23 października 2012, 21:20
Nie mam nic do mieszkania z teściami ale ten opis teściowej jest przerażający
Z ciotka w sumie lepiej bo jak piszesz osobne wejście.
- Dołączył: 2009-04-24
- Miasto: Austria
- Liczba postów: 1554
23 października 2012, 21:26
Jesli juz to z ciotka osobne wejscie i pietro brzmi dobrze.. z tesciowa kuchnie dzielic... nigdy.. a to ze tesciowa tak wszystko za wszystkich robi jest fajne na chwile na dluzsza mete tylko wkurzajace... bo nic bys nie mogla sama zrobic/ ugotowac bo ona sama potrafi/chce i by Ci nic robic nie dala...
- Dołączył: 2011-11-22
- Miasto:
- Liczba postów: 4
23 października 2012, 21:27
Po pierwsze fajnie że masz gdzie mieszkać i masz możliwość wyboru. Gdyby decyzja należałaby do mnie, wybrałabym mieszkanie z ciocią. Ale nie zgodzę się z dziewczynami że mieszkanie z teściami jest aż tak trudne i cięzkie. Też tak myślałam przed ślubem - teraz , po kilku latach uwiązania w domu (małe dzieci) i zerowej pomocy (mimo chęci obu rodzin, mieszkają jednak za daleko) bardzo chętnie zamieszkałabym nawet z teściową. Taka pomoc ogromnie będzie Ci potrzebna kiedy będziecie mieli dzieci, a dostosować się do siebie nawzajem, jeśli tylko wszyscy zdrowi są;) i życzliwi - da się. Ale, jak pisałam, skoro masz możliwość wyboru, dom cioci brzmi super.
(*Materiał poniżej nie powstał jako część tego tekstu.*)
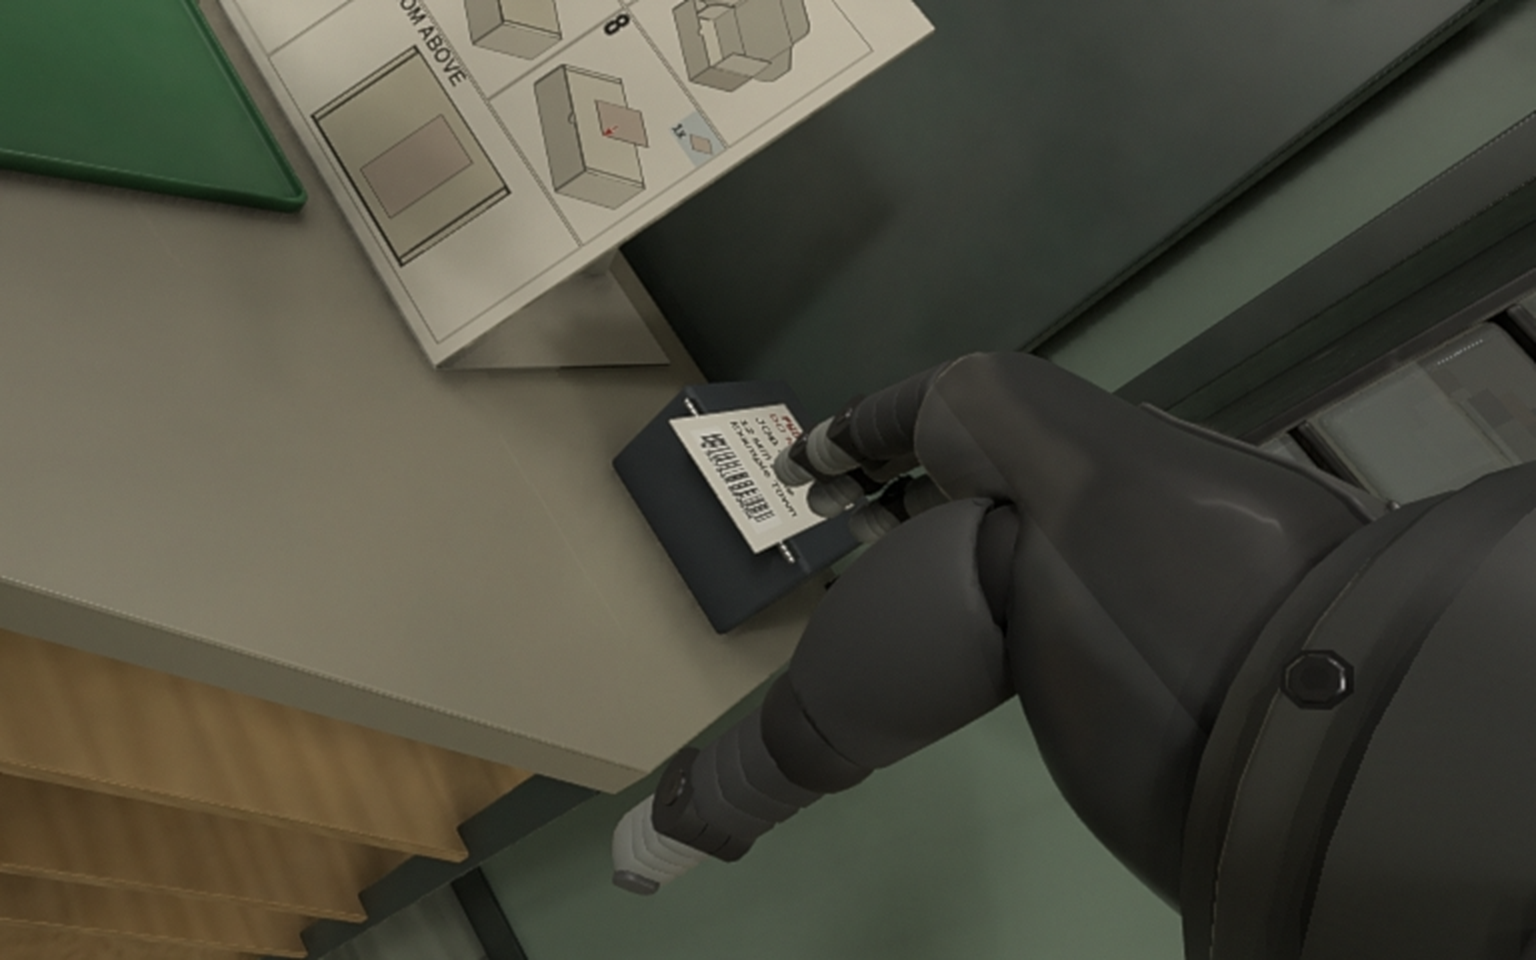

Powodzenia!:)
- Dołączył: 2011-02-16
- Miasto: Kraków
- Liczba postów: 263
23 października 2012, 21:29
Jesli macie mozliwosc zeby wybudowac dom to budujcie, w przyszlosci zawsze mozna probowac jeden z tych trzech sprzedac
- Dołączył: 2011-02-16
- Miasto: Kraków
- Liczba postów: 263
23 października 2012, 21:30
ja mieszkam z tesciami, mamy osobnne wejscie ale to i tak nie to samo co bysmy sami mieszkali bo poprostu sa, zawsze wiedza ze my jestesmy, ogolnie nie jest zle ale mogloby byc lepiej.
- Dołączył: 2012-02-24
- Miasto:
- Liczba postów: 5843
23 października 2012, 21:35
Tesciowie za plotem czy w tym samym domu to wlasciwie na jedno wychodzi.
- Dołączył: 2005-11-08
- Miasto: Międzyrzecz
- Liczba postów: 252
23 października 2012, 21:51
powiem jak stara baba ale to święta prawda młodym najlepiej na swoim. wiem bo przerabiałam.